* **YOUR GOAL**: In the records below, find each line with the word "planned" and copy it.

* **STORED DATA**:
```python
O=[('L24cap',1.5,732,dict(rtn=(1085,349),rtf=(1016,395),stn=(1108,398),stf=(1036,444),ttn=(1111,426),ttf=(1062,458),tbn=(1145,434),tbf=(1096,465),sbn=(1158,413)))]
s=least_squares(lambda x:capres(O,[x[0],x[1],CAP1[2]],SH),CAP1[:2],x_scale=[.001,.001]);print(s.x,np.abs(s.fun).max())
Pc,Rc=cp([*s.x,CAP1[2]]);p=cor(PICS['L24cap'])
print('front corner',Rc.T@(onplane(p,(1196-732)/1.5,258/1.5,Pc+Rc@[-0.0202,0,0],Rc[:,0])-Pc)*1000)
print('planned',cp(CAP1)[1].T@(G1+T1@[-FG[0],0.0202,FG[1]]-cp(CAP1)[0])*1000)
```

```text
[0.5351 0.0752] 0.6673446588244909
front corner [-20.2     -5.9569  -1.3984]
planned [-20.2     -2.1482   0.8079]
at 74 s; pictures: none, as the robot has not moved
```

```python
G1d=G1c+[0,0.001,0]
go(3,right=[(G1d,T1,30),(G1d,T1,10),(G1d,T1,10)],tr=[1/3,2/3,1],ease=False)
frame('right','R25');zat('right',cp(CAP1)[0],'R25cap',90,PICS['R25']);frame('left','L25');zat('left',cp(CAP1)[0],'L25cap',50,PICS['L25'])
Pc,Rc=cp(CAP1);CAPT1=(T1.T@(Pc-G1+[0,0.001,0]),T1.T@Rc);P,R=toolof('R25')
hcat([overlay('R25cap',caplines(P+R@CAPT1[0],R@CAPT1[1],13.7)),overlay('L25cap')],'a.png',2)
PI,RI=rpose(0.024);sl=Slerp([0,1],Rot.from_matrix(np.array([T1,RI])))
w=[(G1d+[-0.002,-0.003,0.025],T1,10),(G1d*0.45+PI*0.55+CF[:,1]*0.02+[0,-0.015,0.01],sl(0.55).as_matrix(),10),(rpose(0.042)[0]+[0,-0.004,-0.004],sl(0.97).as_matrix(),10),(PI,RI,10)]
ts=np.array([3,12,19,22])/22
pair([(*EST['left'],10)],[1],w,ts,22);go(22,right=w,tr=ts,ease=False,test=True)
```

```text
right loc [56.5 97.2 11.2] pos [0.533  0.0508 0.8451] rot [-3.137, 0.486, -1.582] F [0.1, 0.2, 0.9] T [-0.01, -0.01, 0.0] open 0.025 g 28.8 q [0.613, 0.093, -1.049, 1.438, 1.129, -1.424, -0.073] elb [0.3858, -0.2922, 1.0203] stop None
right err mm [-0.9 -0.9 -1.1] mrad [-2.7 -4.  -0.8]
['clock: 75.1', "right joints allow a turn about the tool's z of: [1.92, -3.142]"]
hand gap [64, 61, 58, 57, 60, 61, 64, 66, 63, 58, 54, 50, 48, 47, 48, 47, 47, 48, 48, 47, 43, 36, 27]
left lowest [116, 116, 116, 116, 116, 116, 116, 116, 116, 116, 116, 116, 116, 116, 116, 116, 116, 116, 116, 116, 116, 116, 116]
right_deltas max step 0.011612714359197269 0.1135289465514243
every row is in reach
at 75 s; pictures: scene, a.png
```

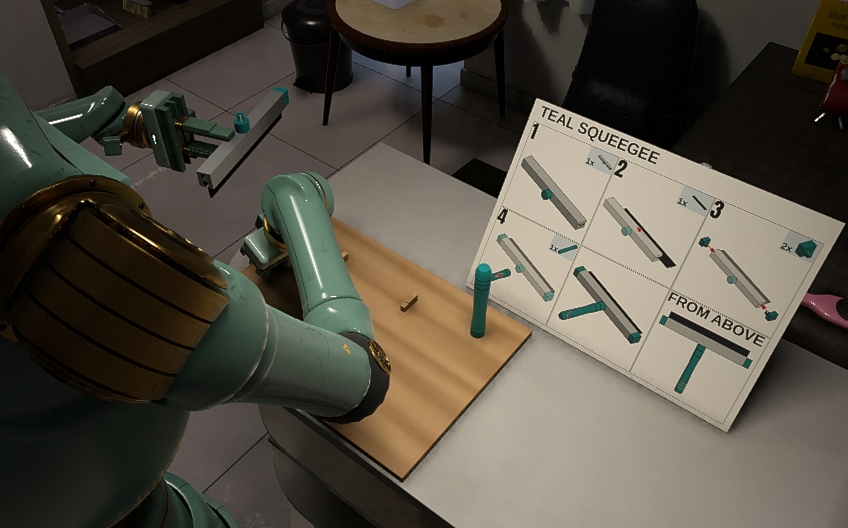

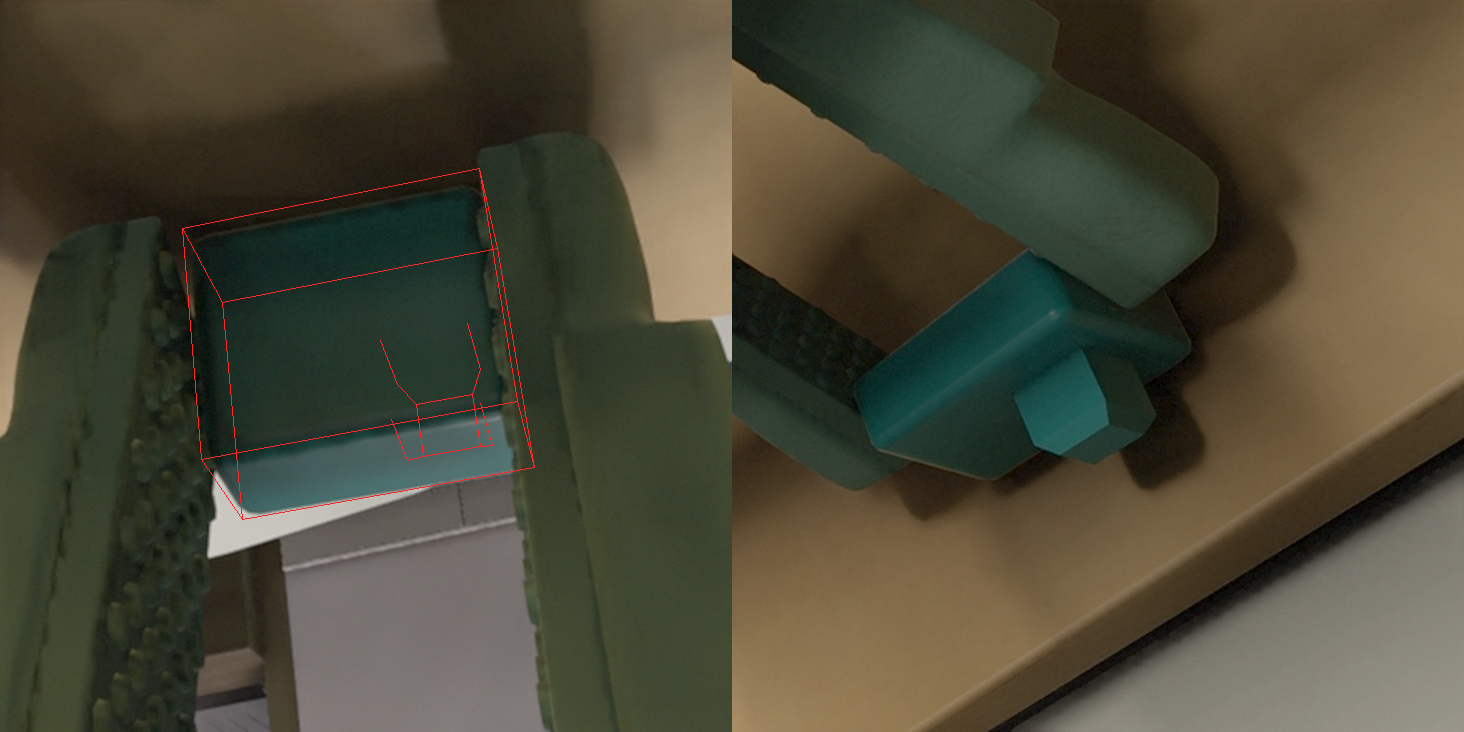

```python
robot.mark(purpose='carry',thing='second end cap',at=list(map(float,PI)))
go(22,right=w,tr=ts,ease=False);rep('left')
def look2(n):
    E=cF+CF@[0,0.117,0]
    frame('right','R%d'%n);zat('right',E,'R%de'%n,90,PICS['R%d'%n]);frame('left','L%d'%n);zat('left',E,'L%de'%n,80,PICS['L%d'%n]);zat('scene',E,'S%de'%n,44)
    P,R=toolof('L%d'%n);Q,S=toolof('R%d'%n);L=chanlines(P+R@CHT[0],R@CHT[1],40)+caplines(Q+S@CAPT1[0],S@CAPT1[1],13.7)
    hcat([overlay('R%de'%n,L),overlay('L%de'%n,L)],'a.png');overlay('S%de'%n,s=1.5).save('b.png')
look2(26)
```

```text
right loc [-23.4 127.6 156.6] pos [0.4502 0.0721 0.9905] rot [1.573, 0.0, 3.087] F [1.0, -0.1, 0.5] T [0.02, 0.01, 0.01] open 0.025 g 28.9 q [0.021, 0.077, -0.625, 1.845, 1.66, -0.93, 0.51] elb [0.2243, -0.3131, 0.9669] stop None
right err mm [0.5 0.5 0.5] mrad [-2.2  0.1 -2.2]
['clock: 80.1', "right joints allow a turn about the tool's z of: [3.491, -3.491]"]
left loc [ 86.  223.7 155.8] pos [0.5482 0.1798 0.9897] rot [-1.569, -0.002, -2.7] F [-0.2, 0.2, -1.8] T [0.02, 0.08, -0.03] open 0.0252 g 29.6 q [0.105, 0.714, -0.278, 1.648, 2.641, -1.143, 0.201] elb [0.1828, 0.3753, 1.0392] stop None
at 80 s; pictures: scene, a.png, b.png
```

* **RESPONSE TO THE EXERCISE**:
print('planned',cp(CAP1)[1].T@(G1+T1@[-FG[0],0.0202,FG[1]]-cp(CAP1)[0])*1000)
planned [-20.2     -2.1482   0.8079]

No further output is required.